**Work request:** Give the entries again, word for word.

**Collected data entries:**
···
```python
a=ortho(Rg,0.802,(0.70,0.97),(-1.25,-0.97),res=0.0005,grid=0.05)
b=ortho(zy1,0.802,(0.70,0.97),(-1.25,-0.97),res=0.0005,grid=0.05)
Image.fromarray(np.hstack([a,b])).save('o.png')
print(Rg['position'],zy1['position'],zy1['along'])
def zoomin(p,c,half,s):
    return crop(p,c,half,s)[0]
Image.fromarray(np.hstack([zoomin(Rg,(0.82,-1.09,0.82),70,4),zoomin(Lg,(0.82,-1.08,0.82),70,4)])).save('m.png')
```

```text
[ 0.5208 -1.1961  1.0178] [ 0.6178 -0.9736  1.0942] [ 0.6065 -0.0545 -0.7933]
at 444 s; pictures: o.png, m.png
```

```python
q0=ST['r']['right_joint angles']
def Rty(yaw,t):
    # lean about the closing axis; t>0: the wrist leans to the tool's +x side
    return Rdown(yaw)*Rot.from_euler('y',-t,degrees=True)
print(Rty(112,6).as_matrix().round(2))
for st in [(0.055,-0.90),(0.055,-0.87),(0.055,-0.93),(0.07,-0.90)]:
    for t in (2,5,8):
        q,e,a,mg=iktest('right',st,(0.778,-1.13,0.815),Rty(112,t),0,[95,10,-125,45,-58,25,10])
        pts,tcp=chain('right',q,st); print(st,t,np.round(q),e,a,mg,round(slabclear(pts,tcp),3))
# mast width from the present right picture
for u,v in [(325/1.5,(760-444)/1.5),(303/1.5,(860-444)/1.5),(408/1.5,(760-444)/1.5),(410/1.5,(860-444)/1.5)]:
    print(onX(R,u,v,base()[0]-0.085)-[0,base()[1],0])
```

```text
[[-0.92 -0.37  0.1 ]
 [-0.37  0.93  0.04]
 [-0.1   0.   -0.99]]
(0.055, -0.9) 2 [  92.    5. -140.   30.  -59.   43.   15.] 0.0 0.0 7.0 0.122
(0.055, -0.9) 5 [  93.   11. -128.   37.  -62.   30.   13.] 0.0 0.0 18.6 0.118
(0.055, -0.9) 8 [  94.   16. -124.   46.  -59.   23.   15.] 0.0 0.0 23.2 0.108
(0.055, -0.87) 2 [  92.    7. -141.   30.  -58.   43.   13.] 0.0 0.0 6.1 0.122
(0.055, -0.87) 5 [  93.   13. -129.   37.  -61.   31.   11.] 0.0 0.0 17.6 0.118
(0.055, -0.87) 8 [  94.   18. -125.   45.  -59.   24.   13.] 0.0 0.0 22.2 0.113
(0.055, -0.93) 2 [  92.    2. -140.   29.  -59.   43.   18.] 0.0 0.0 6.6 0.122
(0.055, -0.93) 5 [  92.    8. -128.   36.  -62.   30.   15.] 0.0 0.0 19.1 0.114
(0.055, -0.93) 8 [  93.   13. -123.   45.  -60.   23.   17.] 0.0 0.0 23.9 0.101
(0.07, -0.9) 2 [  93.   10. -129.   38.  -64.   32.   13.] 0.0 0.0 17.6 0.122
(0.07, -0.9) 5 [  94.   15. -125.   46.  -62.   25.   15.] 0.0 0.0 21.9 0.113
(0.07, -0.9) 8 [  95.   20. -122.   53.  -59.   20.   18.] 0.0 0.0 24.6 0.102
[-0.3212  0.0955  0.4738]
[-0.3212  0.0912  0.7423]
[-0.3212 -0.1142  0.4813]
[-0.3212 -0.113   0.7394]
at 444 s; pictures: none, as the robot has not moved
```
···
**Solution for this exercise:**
```python
a=ortho(Rg,0.802,(0.70,0.97),(-1.25,-0.97),res=0.0005,grid=0.05)
b=ortho(zy1,0.802,(0.70,0.97),(-1.25,-0.97),res=0.0005,grid=0.05)
Image.fromarray(np.hstack([a,b])).save('o.png')
print(Rg['position'],zy1['position'],zy1['along'])
def zoomin(p,c,half,s):
    return crop(p,c,half,s)[0]
Image.fromarray(np.hstack([zoomin(Rg,(0.82,-1.09,0.82),70,4),zoomin(Lg,(0.82,-1.08,0.82),70,4)])).save('m.png')
```

```text
[ 0.5208 -1.1961  1.0178] [ 0.6178 -0.9736  1.0942] [ 0.6065 -0.0545 -0.7933]
at 444 s; pictures: o.png, m.png
```

```python
q0=ST['r']['right_joint angles']
def Rty(yaw,t):
    # lean about the closing axis; t>0: the wrist leans to the tool's +x side
    return Rdown(yaw)*Rot.from_euler('y',-t,degrees=True)
print(Rty(112,6).as_matrix().round(2))
for st in [(0.055,-0.90),(0.055,-0.87),(0.055,-0.93),(0.07,-0.90)]:
    for t in (2,5,8):
        q,e,a,mg=iktest('right',st,(0.778,-1.13,0.815),Rty(112,t),0,[95,10,-125,45,-58,25,10])
        pts,tcp=chain('right',q,st); print(st,t,np.round(q),e,a,mg,round(slabclear(pts,tcp),3))
# mast width from the present right picture
for u,v in [(325/1.5,(760-444)/1.5),(303/1.5,(860-444)/1.5),(408/1.5,(760-444)/1.5),(410/1.5,(860-444)/1.5)]:
    print(onX(R,u,v,base()[0]-0.085)-[0,base()[1],0])
```

```text
[[-0.92 -0.37  0.1 ]
 [-0.37  0.93  0.04]
 [-0.1   0.   -0.99]]
(0.055, -0.9) 2 [  92.    5. -140.   30.  -59.   43.   15.] 0.0 0.0 7.0 0.122
(0.055, -0.9) 5 [  93.   11. -128.   37.  -62.   30.   13.] 0.0 0.0 18.6 0.118
(0.055, -0.9) 8 [  94.   16. -124.   46.  -59.   23.   15.] 0.0 0.0 23.2 0.108
(0.055, -0.87) 2 [  92.    7. -141.   30.  -58.   43.   13.] 0.0 0.0 6.1 0.122
(0.055, -0.87) 5 [  93.   13. -129.   37.  -61.   31.   11.] 0.0 0.0 17.6 0.118
(0.055, -0.87) 8 [  94.   18. -125.   45.  -59.   24.   13.] 0.0 0.0 22.2 0.113
(0.055, -0.93) 2 [  92.    2. -140.   29.  -59.   43.   18.] 0.0 0.0 6.6 0.122
(0.055, -0.93) 5 [  92.    8. -128.   36.  -62.   30.   15.] 0.0 0.0 19.1 0.114
(0.055, -0.93) 8 [  93.   13. -123.   45.  -60.   23.   17.] 0.0 0.0 23.9 0.101
(0.07, -0.9) 2 [  93.   10. -129.   38.  -64.   32.   13.] 0.0 0.0 17.6 0.122
(0.07, -0.9) 5 [  94.   15. -125.   46.  -62.   25.   15.] 0.0 0.0 21.9 0.113
(0.07, -0.9) 8 [  95.   20. -122.   53.  -59.   20.   18.] 0.0 0.0 24.6 0.102
[-0.3212  0.0955  0.4738]
[-0.3212  0.0912  0.7423]
[-0.3212 -0.1142  0.4813]
[-0.3212 -0.113   0.7394]
at 444 s; pictures: none, as the robot has not moved
```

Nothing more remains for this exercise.